Limitations: The approach is constrained by the representativeness and expressiveness of test code; properties not manifested or indirectly tested cannot be captured. Mutants missed by FlyCatcher often reflect insufficient test coverage or semantic equivalence. While the feedback loop mitigates LLM hallucinations, reliance on non-deterministic LLM outputs introduces some variability.

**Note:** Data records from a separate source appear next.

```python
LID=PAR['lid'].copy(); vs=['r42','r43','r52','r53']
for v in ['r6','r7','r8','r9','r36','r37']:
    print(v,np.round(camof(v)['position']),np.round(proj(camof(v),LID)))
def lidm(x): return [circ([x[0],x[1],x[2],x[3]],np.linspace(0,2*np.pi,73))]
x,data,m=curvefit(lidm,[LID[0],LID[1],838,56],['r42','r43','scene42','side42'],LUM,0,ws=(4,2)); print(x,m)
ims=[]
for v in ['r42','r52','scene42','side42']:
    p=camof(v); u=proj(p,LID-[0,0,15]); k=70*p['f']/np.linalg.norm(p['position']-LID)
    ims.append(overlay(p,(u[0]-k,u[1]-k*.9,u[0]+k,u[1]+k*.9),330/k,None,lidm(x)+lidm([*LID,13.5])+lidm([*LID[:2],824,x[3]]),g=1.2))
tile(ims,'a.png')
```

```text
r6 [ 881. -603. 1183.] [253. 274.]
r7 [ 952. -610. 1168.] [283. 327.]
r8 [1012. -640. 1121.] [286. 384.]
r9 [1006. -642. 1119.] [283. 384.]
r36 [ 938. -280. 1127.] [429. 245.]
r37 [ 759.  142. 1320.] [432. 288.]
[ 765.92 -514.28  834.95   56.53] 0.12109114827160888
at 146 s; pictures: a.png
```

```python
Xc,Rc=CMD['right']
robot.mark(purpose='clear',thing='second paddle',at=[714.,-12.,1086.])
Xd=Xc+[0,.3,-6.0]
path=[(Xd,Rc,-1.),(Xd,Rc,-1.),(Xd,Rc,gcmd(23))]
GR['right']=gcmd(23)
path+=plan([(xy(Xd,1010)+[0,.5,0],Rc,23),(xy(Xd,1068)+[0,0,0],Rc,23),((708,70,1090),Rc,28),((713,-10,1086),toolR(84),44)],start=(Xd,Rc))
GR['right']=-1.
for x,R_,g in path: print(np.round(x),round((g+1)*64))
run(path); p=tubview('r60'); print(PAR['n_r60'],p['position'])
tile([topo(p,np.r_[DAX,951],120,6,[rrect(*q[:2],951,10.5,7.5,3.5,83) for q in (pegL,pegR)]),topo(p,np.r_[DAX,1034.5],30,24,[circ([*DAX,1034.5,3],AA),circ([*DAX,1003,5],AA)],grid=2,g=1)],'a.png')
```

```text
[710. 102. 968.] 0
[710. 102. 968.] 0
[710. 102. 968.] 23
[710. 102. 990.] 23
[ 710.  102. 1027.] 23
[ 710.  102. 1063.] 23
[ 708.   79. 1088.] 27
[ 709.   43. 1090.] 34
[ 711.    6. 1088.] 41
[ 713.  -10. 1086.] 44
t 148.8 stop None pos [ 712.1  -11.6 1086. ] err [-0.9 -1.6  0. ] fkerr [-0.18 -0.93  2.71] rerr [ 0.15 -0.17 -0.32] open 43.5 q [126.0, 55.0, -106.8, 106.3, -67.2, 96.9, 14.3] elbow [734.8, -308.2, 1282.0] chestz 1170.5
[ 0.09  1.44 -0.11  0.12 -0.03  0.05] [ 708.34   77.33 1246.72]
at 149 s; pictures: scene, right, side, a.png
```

Theory and Future AI Directions: The pipeline validates the hypothesis that program understanding tasks involving behavioral semantic reasoning are tractable for current LLMs when augmented with static contextualization and robust validation. Future extension could explore even tighter coupling with symbolic execution, grafting of program-specific type-state or protocol mining (using model-based formalism), and application beyond Java to other ecosystems and languages. Further, continuous learning via online revalidation in production traces could yield self-improving semantic checker systems.
Conclusion
FlyCatcher (2604.22028) advances fully-automated, LLM-guided inference of runtime semantic checkers, offering scalable, robust monitoring for silent failures in large software systems. By synthesizing parameterized, stateful checkers grounded in existing tests, and leveraging iterative validation to ensure soundness, it enables broader adoption of runtime semantics checking without deep manual specification effort. Practical results on four complex systems show superior correctness, coverage, and usability over prior art. The approach exposes new avenues for AI-assisted software reliability—suggesting that generative models, when substantively constrained and validated, are viable partners in automated program analysis and runtime assurance.